Desde luego, la novedad legislativa adoptada en el Distrito Federal no se recibió con unánime aprobación. Hubo fuertes vientos en contra, que se enderezaron hacia el establecimiento de obstáculos en las leyes del resto del país para impedir soluciones semejantes a la promulgada en la capital de la República. Para ello fueron reformadas varias constituciones locales. Los adversarios de la liberalización se atrincheraron en estas reformas y dieron  –y están dando–  una gran batalla. Sólo Oaxaca e Hidalgo se atrevieron a contrariar este movimiento e inscribirse en la corriente prohijada en la ciudad de México.

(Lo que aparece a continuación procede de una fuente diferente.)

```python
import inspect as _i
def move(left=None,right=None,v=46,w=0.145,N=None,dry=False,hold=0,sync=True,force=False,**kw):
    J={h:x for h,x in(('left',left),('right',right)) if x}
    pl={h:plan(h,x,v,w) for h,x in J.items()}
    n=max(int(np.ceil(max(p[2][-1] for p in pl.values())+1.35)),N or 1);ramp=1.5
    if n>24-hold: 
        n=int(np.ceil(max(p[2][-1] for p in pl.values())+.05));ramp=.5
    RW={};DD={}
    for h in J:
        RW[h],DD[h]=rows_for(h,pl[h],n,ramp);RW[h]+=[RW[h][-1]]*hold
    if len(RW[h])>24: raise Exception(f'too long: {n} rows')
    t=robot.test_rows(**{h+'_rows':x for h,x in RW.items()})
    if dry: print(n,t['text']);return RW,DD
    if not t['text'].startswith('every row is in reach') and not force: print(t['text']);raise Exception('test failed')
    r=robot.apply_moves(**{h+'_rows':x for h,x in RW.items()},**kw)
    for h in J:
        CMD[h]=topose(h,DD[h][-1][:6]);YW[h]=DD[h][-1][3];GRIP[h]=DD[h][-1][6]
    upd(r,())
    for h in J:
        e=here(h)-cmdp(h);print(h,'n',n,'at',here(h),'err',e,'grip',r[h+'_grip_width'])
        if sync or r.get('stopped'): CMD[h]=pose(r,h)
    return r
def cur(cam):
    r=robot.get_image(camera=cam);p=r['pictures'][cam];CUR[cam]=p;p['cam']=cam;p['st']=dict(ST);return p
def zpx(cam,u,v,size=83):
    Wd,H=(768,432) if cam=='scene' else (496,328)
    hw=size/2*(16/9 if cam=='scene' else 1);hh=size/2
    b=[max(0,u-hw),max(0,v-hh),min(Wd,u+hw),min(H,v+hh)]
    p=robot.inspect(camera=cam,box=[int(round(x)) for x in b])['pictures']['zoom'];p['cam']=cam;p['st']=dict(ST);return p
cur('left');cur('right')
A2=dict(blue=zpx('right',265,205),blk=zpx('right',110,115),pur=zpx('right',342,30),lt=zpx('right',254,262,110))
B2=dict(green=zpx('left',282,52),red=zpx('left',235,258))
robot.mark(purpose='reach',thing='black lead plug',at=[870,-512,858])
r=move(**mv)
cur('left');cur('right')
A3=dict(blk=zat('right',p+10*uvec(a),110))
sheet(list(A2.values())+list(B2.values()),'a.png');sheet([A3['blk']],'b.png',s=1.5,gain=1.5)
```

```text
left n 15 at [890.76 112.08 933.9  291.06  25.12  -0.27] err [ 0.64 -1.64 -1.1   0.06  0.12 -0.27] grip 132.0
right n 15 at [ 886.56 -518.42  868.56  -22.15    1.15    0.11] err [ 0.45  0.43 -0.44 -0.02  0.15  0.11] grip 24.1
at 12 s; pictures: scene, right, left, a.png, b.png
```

Últimamente, como dije al inicio de esta nota, la Suprema Corte de Justicia debió analizar la punición del aborto en relación con una norma del Código Penal de Coahuila, que dispone  –disponía, mejor dicho–, conforme a los criterios tradicionales en estos casos,  sanción para la mujer que suspende voluntariamente su embarazo. Al asumir este tema, la Corte ha actuado como tribunal constitucional, es decir, ha debido valorar el tema a la luz de los valores y principios de la Constitución General de la República, poniendo especial acento en el derecho que asiste a la mujer cuando toma la decisión de abortar. La pregunta puede formularse, en resumen, de esta suerte: ¿compete a la mujer la decisión sobre su cuerpo y su vida, o corresponde al Estado asumir esa decisión y sancionar a quien interrumpe voluntariamente su embarazo?

Puesta en esa encrucijada, la Suprema Corte tomó una dirección plausible, que obligará a los jueces del país, influirá la legislación de toda la República y liberará a las mujeres del yugo penal al que se hallaban sometidas. Es preciso insistir en que esta determinación  –y las ideas y requerimientos que la sustentan–  no significa en modo alguno que el poder público favorezca los abortos y mire con indiferencia el grave problema que éstos entrañan para quienes interrumpen su embarazo y para otras personas en torno a ellas. De ninguna manera. Lo que ocurre es que se ha suprimido la imposición penal que prevalecía y se ha dejado el problema en el espacio de libertad de la mujer. Compete a ésta  –no a la policía, al Ministerio Público o a los jueces penales–  resolver sobre la interrupción del embarazo. Aquí aparece un tema de conciencia, que interesa a la libertad de la mujer. El Estado no se pronuncia sobre lo que cada quien puede y debe resolver. Respeta la decisión y apoya a quien la adopta.

La disputa no ha cesado ni cesará en mucho tiempo, acaso en todo el tiempo, pero México ha dado un gran paso adelante en el camino de la racionalidad y la justicia. Debemos reconocerlo y celebrarlo.